|
|
The Dotterel is a standard North Country or
Scottish spider. In his Northern Angler
(1837), Scottish angler John Kirkbride calls it the “most destructive fly in
this part of the country, killing remarkably well during the whole season.”
Harfield Edmonds and Norman Lee regard it as most effective from May to
September in Brook and River Trouting
(1916). Likewise, in his North-Country
Flies (1886), T. E. Pritt explains that “the dotterel is a good standard
fly all through the season from the end of April, more especially on rather
cold days.” While he concedes that it “is undoubtedly a splendid killer,”
Pritt speculates “whether its reputation on all the Yorkshire, and other
north country rivers, is not in excess of its merits.”

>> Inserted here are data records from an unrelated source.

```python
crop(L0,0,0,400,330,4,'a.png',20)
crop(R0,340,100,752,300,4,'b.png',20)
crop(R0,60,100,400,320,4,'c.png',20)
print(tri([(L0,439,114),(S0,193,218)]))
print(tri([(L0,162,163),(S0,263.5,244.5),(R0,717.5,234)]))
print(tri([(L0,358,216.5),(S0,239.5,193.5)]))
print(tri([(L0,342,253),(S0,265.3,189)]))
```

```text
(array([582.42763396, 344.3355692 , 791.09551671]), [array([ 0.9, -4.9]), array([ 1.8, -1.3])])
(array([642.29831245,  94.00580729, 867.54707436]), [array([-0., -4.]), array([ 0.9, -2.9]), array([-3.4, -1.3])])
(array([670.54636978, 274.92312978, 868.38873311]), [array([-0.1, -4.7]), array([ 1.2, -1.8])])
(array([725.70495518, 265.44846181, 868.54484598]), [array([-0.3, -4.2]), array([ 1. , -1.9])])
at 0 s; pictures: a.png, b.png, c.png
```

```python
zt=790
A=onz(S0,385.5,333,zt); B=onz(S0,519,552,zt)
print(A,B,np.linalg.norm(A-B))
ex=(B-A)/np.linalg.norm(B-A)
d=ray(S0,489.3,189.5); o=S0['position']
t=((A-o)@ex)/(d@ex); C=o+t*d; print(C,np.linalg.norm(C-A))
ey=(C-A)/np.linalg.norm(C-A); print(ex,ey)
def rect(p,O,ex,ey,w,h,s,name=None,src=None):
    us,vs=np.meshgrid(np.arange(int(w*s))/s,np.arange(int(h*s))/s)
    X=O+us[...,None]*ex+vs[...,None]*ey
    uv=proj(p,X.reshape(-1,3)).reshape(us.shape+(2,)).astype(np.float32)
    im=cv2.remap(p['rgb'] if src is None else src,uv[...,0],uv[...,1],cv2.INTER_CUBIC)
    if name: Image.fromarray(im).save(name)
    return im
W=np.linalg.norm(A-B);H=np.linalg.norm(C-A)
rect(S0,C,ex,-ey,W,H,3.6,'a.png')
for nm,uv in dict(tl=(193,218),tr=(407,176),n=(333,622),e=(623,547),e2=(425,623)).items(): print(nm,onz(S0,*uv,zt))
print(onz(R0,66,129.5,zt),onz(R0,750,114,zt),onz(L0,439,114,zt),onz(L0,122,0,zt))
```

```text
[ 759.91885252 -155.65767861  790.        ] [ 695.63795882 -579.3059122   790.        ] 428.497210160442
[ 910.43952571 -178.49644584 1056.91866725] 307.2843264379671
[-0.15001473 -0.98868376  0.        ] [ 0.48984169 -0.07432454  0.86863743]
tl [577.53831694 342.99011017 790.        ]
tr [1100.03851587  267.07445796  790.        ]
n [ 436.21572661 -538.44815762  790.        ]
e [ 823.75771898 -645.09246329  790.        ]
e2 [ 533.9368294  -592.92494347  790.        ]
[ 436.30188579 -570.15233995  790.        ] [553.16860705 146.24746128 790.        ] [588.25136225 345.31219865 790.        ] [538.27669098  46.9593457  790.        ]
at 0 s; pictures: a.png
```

Edmonds and Lee put forward the standard
dressing for the Dotterel as No. 17 in their book, elaborating slightly on
Pritt’s Dotterel, No. 35:
“WINGS.—Hackled with a
light-tipped fawnish feather from the marginal coverts or lesser coverts of a
Dotterel’s wing.
BODY.—Orange silk, No.
6, or primrose yellow silk, No. 3.
HEAD.—Orange silk, or
primrose yellow silk.”
Pritt suggests “Straw-coloured silk” for the
body, but he notes that “some anglers prefer Orange silk.” E. M. Tod’s
preference is evident in his name for the fly, the Dotterel and Orange, but
his dressing is identical. Michael Theakston offers a Dotterel Dun as the 79th
fly in his List of Natural Flies
(1843), dressing it with the a body of
“copper-colored silk, slightly tinged with water-rat’s fur; winged with a
dotterel’s feather; winged with slips and a few fibers of mohair or hare’s
ear, wrought in at the breast.” Only Kirkbride’s dressing varies wildly from
the simple spider. His fly has a hare’s ear body, dyed yellow, gradually
lightened as the season advances with addition of yellow mohair. In
discolored water, Kirkbride’s Dotterel has a three-part body: hare’s ear dyed
yellow in the front, a band of yellow thread in the middle, and a sparsely
dubbed muskrat section near the bend of the hook.
In light of its reputation, what might be most
significant about the Dotterel soft hackle is that it can no longer be
dressed authentically. Its namesake hackle comes from a long-protected
species. Leslie Magee discusses the challenge of dressing the Dotterel
without dotterel in Fly Fishing: the
North-Country Tradition (1996): “I have carefully examined several museum
skins of Dotterel and I must say that I believe that it would be extremely
difficult to differentiate between the feathers formerly used for the
‘Dotteril Fly’ and feathers selected from some other birds. I have also
examined Dotterel feathers in old fly wallets and it would seem that because
of the rarity of the bird, that a wide range of its feathers were made use
of.” Pritt suggests curlew.
In The
Art of Tying the Wet Fly and Fishing the Flymph (1941), James Leisenring
does not even include dotterel hackled under a separate heading as he does
for other land bird hackles like the coot, partridge, jackdaw, and snipe. The
dotterel is a footnote to the starling, which provides an a perfect
substitute that is “found among the undercoverts of the starling wing. The
feathers are dun colored with buff or yellow tips, and can be distinguished
from the genuine dotterel only by a difference in stiffness.” Edmonds and Lee
make a similar recommendation, as does W. C. Stewart in The Practical Angler (1857).